Ich wurde immer müder, und als ich am Einschlafen war, hörte ich das Knattern von Maschinengewehren und Granatenexplosionen. Gedankenlos schaute ich auf die Stadt. Hier und da brannten Häuser. Das Schützenfeuer dauerte die ganze Nacht fort und ging bis zum Morgen weiter. Da wir kein privates Radio hatten, konnten wir nicht wissen, was geschehen war. Es gab ein öffentliches Radio in der Schule, das um 11 Uhr eingeschaltet wurde. Wir stürzten unter den Lautsprecher.

« Feinde haben mit automatischen Gewehren unsere Heimat angegriffen » sagte der Stabschef der Armee. « Die Armee hat sofort interveniert und die Unruhestifter werden jetzt bekämpft. Wir bitten die Leute, ruhig zu bleiben und immer wachsam zu sein, weil immer noch Feinde unter uns sind. Wir bitten auch die BürgerInnen, die guten Willens sind uns zu helfen, diese Feinde zu identifizieren und sie unschädlich zu machen. Sie verbergen sich überall: in den Dörfern, in den Städten, in den Schulen, in der Universität sowie auch im religiösen Orden... ».
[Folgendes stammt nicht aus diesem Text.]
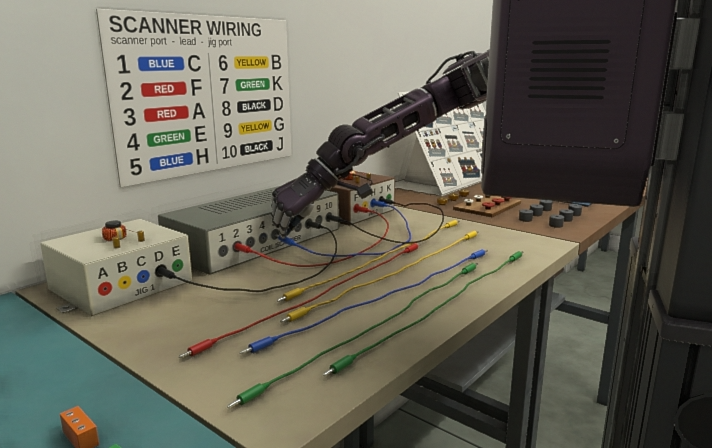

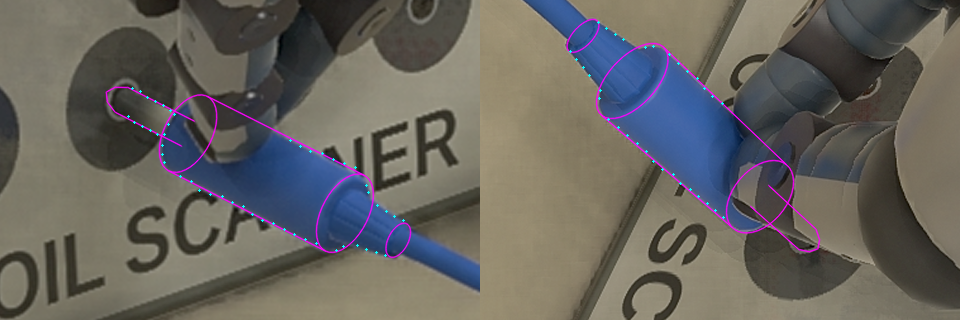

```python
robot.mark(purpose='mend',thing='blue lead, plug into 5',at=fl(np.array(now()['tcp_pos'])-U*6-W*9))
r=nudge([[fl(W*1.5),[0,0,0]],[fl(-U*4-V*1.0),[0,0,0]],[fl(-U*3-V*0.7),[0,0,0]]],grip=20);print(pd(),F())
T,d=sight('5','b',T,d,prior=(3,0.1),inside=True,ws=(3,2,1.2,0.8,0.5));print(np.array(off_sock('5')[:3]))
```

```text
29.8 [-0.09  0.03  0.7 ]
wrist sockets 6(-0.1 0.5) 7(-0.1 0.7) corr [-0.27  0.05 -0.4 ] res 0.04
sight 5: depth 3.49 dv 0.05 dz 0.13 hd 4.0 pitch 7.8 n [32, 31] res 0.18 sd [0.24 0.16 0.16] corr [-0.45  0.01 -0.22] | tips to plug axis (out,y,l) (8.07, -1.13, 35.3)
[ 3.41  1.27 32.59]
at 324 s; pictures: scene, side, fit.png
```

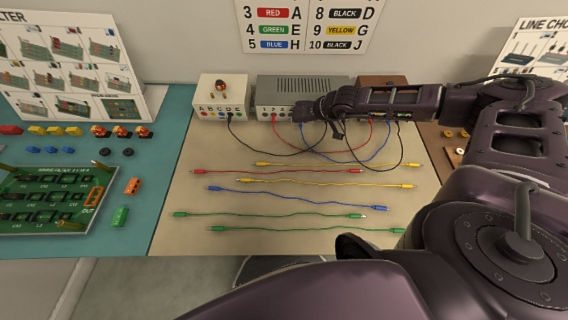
Die Rede war sehr klar. Die « Heimatsfeinde » waren nichts anderes als die Hutu, und sie mussten unbedingt ausgelöscht werden.

In den nächsten Tagen spaltete sich die studierende Gemeinschaft. Diskussionen fanden in kleinen ethnischen Gruppen statt. Hutus in ihren Gruppen und Tutsis auch. Ein paar Tutsi Schüler wurden eingeladen, Listen von ihren Kameraden « Heimatfeinde » anzufertigen. Die Listen würden direkt zu den Militärherrschenden weitergeleitet. Für unsere Klasse waren Prime, Pascal und Evariste zuständig. An einem Abend, als wir im Studiensaal waren, kamen Militärs und verhafteten ein Halbdutzend Schüler. Benoît, Bernard und Charles gehörten dazu. Wir sollten sie nie mehr sehen.
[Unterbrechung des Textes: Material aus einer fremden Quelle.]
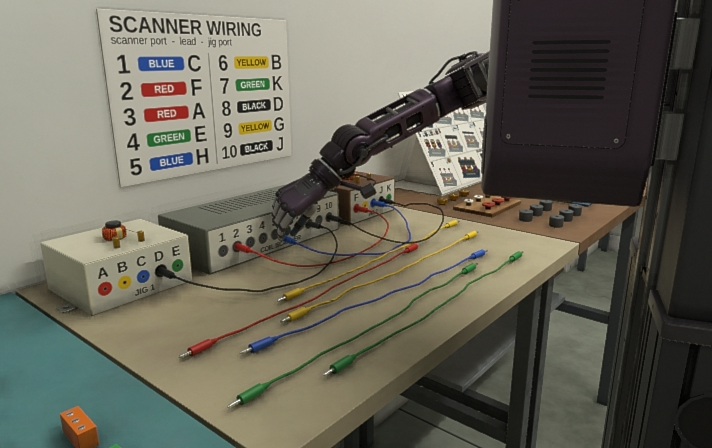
Nicht weit vom Eingang des Gymnasiums entfernt gab es eine Militärstellung, die « auf die Sicherheit der Schülern» achten sollte. Ich sah oft Prime, Pascal und andere Spitzel die Soldaten der Stellung besuchen. Später wusste ich, daß sie einen Plan vorbereiteten, um die Hutu-Schüler des Gymnasiums umzubringen. Man berichtete, es seien keine « Heimatfeinde » mehr im Gymnasium Athenée, in der Kamenge-Technikschule, in der Lehrerhochschule sowie auch in der Universität und in mehreren Sekundärschulen. Entweder waren die Hutu-Schüler einfach umgebracht worden oder geflohen. Es fragte sich nur noch, ob das « Heiliggeistgymnasium » auch von « Heimat-feinden » befreit würde. Die Jesuiten schützten das Gymnasium, obwohl sie Gefahr liefen, ihr Leben zu verlieren.
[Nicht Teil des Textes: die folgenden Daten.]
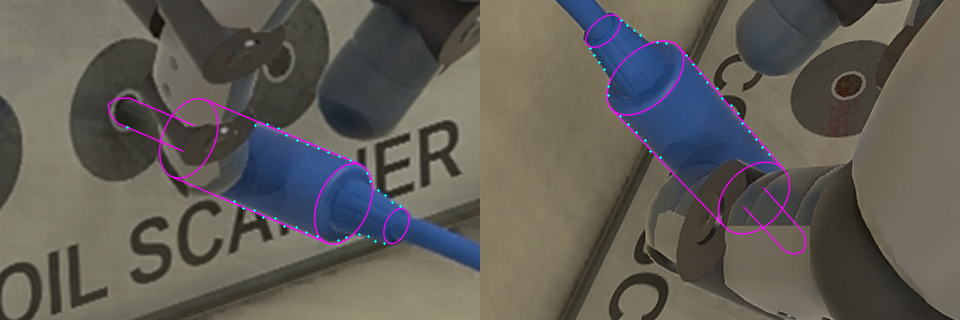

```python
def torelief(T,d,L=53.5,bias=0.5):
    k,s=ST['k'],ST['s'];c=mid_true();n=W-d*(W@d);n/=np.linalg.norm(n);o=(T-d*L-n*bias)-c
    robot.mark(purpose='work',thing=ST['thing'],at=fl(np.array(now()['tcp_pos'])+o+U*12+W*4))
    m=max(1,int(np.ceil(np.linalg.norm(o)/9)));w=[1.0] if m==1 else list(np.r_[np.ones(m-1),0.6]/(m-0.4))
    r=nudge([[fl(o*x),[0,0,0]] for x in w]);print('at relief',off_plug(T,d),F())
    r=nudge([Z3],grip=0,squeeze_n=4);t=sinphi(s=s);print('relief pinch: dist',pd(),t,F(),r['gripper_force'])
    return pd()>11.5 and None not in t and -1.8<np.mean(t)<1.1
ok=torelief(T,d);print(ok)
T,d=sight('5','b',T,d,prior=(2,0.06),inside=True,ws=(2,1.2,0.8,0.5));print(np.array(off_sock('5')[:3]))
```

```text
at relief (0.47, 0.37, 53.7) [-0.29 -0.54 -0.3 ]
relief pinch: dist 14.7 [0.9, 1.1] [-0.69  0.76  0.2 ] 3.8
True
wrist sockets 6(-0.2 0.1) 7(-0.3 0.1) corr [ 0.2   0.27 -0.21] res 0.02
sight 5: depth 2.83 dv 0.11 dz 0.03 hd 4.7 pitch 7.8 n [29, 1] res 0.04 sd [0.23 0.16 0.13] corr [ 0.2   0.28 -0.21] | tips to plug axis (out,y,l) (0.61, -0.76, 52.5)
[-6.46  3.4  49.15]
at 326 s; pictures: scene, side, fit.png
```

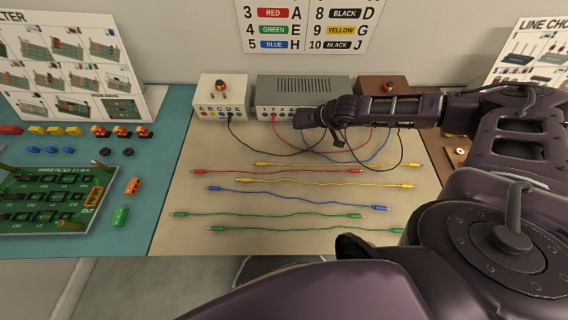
Die Militärs, die das Gymnasium beaufsichtigten, waren sehr gut ausgerüstet und immer bereit, « jeden Aufstand zu bändigen ». Als der Aufstand lange auf sich warten ließ, musste man ihn irgendwie provozieren. Es gab drei Refektorien für Schüler, das eine für Schüler von den höheren Klassen, das zweite für Schüler von den mittleren Klassen und das andere für Schüler von den tiefen Klassen.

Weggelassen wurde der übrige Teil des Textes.